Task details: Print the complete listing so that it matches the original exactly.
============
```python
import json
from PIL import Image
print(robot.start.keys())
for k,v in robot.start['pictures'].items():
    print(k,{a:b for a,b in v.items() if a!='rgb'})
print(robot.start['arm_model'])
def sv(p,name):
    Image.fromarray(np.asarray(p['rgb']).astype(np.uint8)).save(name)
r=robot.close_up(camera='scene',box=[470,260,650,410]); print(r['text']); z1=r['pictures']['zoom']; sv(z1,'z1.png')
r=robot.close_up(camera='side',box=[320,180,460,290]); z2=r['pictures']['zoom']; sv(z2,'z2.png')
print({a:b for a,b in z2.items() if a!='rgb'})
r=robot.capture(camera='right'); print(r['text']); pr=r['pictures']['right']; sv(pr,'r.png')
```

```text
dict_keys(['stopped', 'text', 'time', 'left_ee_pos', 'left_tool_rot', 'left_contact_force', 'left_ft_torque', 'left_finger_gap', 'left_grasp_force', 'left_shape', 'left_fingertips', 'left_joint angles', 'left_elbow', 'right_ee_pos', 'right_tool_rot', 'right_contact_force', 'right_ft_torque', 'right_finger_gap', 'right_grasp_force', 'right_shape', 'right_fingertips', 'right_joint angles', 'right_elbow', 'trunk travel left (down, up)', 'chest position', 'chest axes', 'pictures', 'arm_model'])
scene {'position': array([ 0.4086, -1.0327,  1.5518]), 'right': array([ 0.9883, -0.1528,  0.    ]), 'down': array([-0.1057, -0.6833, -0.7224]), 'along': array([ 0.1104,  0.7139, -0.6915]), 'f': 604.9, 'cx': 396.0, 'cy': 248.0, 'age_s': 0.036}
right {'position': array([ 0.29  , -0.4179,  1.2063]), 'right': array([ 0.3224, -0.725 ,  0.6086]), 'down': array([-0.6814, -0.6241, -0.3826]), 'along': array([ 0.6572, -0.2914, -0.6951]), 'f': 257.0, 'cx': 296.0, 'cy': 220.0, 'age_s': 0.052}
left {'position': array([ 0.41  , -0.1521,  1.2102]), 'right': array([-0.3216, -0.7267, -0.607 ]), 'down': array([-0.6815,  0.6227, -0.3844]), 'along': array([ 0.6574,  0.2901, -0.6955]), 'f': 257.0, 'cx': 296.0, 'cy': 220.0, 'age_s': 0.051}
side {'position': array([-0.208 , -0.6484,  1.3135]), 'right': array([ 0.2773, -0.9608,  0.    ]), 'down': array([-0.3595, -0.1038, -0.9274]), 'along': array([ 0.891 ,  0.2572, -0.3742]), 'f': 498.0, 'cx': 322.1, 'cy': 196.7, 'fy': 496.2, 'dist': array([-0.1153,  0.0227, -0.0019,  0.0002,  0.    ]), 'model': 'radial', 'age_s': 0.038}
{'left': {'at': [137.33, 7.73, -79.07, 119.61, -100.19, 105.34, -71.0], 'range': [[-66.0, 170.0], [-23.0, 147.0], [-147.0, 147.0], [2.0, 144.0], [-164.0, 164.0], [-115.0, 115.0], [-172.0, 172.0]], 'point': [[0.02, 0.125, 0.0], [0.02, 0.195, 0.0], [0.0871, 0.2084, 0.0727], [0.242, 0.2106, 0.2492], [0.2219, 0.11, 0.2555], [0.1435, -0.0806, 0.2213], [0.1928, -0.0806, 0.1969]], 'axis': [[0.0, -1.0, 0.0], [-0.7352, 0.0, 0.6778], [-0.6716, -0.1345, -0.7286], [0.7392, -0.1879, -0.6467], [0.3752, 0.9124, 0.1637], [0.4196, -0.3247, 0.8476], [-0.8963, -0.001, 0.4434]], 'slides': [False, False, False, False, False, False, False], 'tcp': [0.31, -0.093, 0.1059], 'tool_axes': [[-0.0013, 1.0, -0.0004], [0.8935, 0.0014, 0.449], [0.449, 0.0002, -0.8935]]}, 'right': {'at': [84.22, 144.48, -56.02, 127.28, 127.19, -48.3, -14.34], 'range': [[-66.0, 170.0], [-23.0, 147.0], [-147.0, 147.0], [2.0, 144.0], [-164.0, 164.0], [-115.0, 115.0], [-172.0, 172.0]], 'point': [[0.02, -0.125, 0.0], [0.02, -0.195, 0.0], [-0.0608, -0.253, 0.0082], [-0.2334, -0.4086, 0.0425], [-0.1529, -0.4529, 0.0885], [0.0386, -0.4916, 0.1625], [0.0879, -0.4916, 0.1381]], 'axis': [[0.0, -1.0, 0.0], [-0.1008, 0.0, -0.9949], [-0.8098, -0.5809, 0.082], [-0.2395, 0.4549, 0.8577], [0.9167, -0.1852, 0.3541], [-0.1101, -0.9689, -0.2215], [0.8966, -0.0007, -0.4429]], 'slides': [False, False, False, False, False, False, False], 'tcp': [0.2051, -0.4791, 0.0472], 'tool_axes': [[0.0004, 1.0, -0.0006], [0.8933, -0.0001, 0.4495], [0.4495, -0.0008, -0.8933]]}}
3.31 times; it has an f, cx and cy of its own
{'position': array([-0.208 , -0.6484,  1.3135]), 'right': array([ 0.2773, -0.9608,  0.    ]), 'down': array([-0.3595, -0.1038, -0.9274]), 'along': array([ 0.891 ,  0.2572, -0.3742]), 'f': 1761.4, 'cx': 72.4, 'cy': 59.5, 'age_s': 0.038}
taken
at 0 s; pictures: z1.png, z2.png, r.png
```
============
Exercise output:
```python
import json
from PIL import Image
print(robot.start.keys())
for k,v in robot.start['pictures'].items():
    print(k,{a:b for a,b in v.items() if a!='rgb'})
print(robot.start['arm_model'])
def sv(p,name):
    Image.fromarray(np.asarray(p['rgb']).astype(np.uint8)).save(name)
r=robot.close_up(camera='scene',box=[470,260,650,410]); print(r['text']); z1=r['pictures']['zoom']; sv(z1,'z1.png')
r=robot.close_up(camera='side',box=[320,180,460,290]); z2=r['pictures']['zoom']; sv(z2,'z2.png')
print({a:b for a,b in z2.items() if a!='rgb'})
r=robot.capture(camera='right'); print(r['text']); pr=r['pictures']['right']; sv(pr,'r.png')
```

```text
dict_keys(['stopped', 'text', 'time', 'left_ee_pos', 'left_tool_rot', 'left_contact_force', 'left_ft_torque', 'left_finger_gap', 'left_grasp_force', 'left_shape', 'left_fingertips', 'left_joint angles', 'left_elbow', 'right_ee_pos', 'right_tool_rot', 'right_contact_force', 'right_ft_torque', 'right_finger_gap', 'right_grasp_force', 'right_shape', 'right_fingertips', 'right_joint angles', 'right_elbow', 'trunk travel left (down, up)', 'chest position', 'chest axes', 'pictures', 'arm_model'])
scene {'position': array([ 0.4086, -1.0327,  1.5518]), 'right': array([ 0.9883, -0.1528,  0.    ]), 'down': array([-0.1057, -0.6833, -0.7224]), 'along': array([ 0.1104,  0.7139, -0.6915]), 'f': 604.9, 'cx': 396.0, 'cy': 248.0, 'age_s': 0.036}
right {'position': array([ 0.29  , -0.4179,  1.2063]), 'right': array([ 0.3224, -0.725 ,  0.6086]), 'down': array([-0.6814, -0.6241, -0.3826]), 'along': array([ 0.6572, -0.2914, -0.6951]), 'f': 257.0, 'cx': 296.0, 'cy': 220.0, 'age_s': 0.052}
left {'position': array([ 0.41  , -0.1521,  1.2102]), 'right': array([-0.3216, -0.7267, -0.607 ]), 'down': array([-0.6815,  0.6227, -0.3844]), 'along': array([ 0.6574,  0.2901, -0.6955]), 'f': 257.0, 'cx': 296.0, 'cy': 220.0, 'age_s': 0.051}
side {'position': array([-0.208 , -0.6484,  1.3135]), 'right': array([ 0.2773, -0.9608,  0.    ]), 'down': array([-0.3595, -0.1038, -0.9274]), 'along': array([ 0.891 ,  0.2572, -0.3742]), 'f': 498.0, 'cx': 322.1, 'cy': 196.7, 'fy': 496.2, 'dist': array([-0.1153,  0.0227, -0.0019,  0.0002,  0.    ]), 'model': 'radial', 'age_s': 0.038}
{'left': {'at': [137.33, 7.73, -79.07, 119.61, -100.19, 105.34, -71.0], 'range': [[-66.0, 170.0], [-23.0, 147.0], [-147.0, 147.0], [2.0, 144.0], [-164.0, 164.0], [-115.0, 115.0], [-172.0, 172.0]], 'point': [[0.02, 0.125, 0.0], [0.02, 0.195, 0.0], [0.0871, 0.2084, 0.0727], [0.242, 0.2106, 0.2492], [0.2219, 0.11, 0.2555], [0.1435, -0.0806, 0.2213], [0.1928, -0.0806, 0.1969]], 'axis': [[0.0, -1.0, 0.0], [-0.7352, 0.0, 0.6778], [-0.6716, -0.1345, -0.7286], [0.7392, -0.1879, -0.6467], [0.3752, 0.9124, 0.1637], [0.4196, -0.3247, 0.8476], [-0.8963, -0.001, 0.4434]], 'slides': [False, False, False, False, False, False, False], 'tcp': [0.31, -0.093, 0.1059], 'tool_axes': [[-0.0013, 1.0, -0.0004], [0.8935, 0.0014, 0.449], [0.449, 0.0002, -0.8935]]}, 'right': {'at': [84.22, 144.48, -56.02, 127.28, 127.19, -48.3, -14.34], 'range': [[-66.0, 170.0], [-23.0, 147.0], [-147.0, 147.0], [2.0, 144.0], [-164.0, 164.0], [-115.0, 115.0], [-172.0, 172.0]], 'point': [[0.02, -0.125, 0.0], [0.02, -0.195, 0.0], [-0.0608, -0.253, 0.0082], [-0.2334, -0.4086, 0.0425], [-0.1529, -0.4529, 0.0885], [0.0386, -0.4916, 0.1625], [0.0879, -0.4916, 0.1381]], 'axis': [[0.0, -1.0, 0.0], [-0.1008, 0.0, -0.9949], [-0.8098, -0.5809, 0.082], [-0.2395, 0.4549, 0.8577], [0.9167, -0.1852, 0.3541], [-0.1101, -0.9689, -0.2215], [0.8966, -0.0007, -0.4429]], 'slides': [False, False, False, False, False, False, False], 'tcp': [0.2051, -0.4791, 0.0472], 'tool_axes': [[0.0004, 1.0, -0.0006], [0.8933, -0.0001, 0.4495], [0.4495, -0.0008, -0.8933]]}}
3.31 times; it has an f, cx and cy of its own
{'position': array([-0.208 , -0.6484,  1.3135]), 'right': array([ 0.2773, -0.9608,  0.    ]), 'down': array([-0.3595, -0.1038, -0.9274]), 'along': array([ 0.891 ,  0.2572, -0.3742]), 'f': 1761.4, 'cx': 72.4, 'cy': 59.5, 'age_s': 0.038}
taken
at 0 s; pictures: z1.png, z2.png, r.png
```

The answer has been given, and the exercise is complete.